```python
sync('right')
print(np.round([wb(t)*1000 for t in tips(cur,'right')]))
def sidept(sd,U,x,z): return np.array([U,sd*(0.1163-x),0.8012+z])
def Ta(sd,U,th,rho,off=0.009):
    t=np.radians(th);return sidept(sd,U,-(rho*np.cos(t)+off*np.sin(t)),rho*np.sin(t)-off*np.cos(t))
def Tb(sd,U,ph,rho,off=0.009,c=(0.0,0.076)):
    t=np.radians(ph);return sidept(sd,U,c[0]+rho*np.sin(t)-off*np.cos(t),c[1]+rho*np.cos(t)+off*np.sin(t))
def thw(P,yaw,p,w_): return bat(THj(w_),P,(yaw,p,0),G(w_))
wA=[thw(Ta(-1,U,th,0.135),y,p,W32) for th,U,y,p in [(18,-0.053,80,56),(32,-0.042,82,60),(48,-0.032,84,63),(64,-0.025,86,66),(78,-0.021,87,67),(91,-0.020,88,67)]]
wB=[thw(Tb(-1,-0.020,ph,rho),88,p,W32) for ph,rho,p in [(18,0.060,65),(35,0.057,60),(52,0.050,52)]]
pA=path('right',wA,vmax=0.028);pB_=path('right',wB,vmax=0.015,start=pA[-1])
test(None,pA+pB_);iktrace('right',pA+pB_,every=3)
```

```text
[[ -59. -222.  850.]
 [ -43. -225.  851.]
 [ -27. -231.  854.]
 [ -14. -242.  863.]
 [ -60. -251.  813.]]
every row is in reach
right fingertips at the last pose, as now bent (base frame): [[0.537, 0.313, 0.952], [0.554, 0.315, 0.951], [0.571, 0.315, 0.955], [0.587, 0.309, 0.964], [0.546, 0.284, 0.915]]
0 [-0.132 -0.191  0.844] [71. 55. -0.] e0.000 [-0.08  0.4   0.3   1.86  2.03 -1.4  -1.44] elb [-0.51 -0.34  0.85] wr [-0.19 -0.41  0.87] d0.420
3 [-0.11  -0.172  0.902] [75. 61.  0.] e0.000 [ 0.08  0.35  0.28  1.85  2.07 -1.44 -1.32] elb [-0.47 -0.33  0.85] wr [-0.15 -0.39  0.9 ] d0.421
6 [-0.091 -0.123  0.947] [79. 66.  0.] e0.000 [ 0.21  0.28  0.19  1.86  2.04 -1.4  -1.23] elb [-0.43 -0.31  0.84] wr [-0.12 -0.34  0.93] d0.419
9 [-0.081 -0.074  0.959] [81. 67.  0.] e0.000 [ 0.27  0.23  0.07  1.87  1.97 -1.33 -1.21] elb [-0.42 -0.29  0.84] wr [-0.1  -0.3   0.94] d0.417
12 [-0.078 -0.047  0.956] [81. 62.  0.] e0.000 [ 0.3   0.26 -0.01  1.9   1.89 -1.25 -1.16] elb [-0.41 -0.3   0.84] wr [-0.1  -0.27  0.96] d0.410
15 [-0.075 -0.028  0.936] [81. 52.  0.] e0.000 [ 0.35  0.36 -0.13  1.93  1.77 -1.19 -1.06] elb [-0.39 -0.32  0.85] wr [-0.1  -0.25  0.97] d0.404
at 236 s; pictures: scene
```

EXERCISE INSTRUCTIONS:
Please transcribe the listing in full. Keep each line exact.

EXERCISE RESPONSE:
```python
sync('right')
print(np.round([wb(t)*1000 for t in tips(cur,'right')]))
def sidept(sd,U,x,z): return np.array([U,sd*(0.1163-x),0.8012+z])
def Ta(sd,U,th,rho,off=0.009):
    t=np.radians(th);return sidept(sd,U,-(rho*np.cos(t)+off*np.sin(t)),rho*np.sin(t)-off*np.cos(t))
def Tb(sd,U,ph,rho,off=0.009,c=(0.0,0.076)):
    t=np.radians(ph);return sidept(sd,U,c[0]+rho*np.sin(t)-off*np.cos(t),c[1]+rho*np.cos(t)+off*np.sin(t))
def thw(P,yaw,p,w_): return bat(THj(w_),P,(yaw,p,0),G(w_))
wA=[thw(Ta(-1,U,th,0.135),y,p,W32) for th,U,y,p in [(18,-0.053,80,56),(32,-0.042,82,60),(48,-0.032,84,63),(64,-0.025,86,66),(78,-0.021,87,67),(91,-0.020,88,67)]]
wB=[thw(Tb(-1,-0.020,ph,rho),88,p,W32) for ph,rho,p in [(18,0.060,65),(35,0.057,60),(52,0.050,52)]]
pA=path('right',wA,vmax=0.028);pB_=path('right',wB,vmax=0.015,start=pA[-1])
test(None,pA+pB_);iktrace('right',pA+pB_,every=3)
```

```text
[[ -59. -222.  850.]
 [ -43. -225.  851.]
 [ -27. -231.  854.]
 [ -14. -242.  863.]
 [ -60. -251.  813.]]
every row is in reach
right fingertips at the last pose, as now bent (base frame): [[0.537, 0.313, 0.952], [0.554, 0.315, 0.951], [0.571, 0.315, 0.955], [0.587, 0.309, 0.964], [0.546, 0.284, 0.915]]
0 [-0.132 -0.191  0.844] [71. 55. -0.] e0.000 [-0.08  0.4   0.3   1.86  2.03 -1.4  -1.44] elb [-0.51 -0.34  0.85] wr [-0.19 -0.41  0.87] d0.420
3 [-0.11  -0.172  0.902] [75. 61.  0.] e0.000 [ 0.08  0.35  0.28  1.85  2.07 -1.44 -1.32] elb [-0.47 -0.33  0.85] wr [-0.15 -0.39  0.9 ] d0.421
6 [-0.091 -0.123  0.947] [79. 66.  0.] e0.000 [ 0.21  0.28  0.19  1.86  2.04 -1.4  -1.23] elb [-0.43 -0.31  0.84] wr [-0.12 -0.34  0.93] d0.419
9 [-0.081 -0.074  0.959] [81. 67.  0.] e0.000 [ 0.27  0.23  0.07  1.87  1.97 -1.33 -1.21] elb [-0.42 -0.29  0.84] wr [-0.1  -0.3   0.94] d0.417
12 [-0.078 -0.047  0.956] [81. 62.  0.] e0.000 [ 0.3   0.26 -0.01  1.9   1.89 -1.25 -1.16] elb [-0.41 -0.3   0.84] wr [-0.1  -0.27  0.96] d0.410
15 [-0.075 -0.028  0.936] [81. 52.  0.] e0.000 [ 0.35  0.36 -0.13  1.93  1.77 -1.19 -1.06] elb [-0.39 -0.32  0.85] wr [-0.1  -0.25  0.97] d0.404
at 236 s; pictures: scene
```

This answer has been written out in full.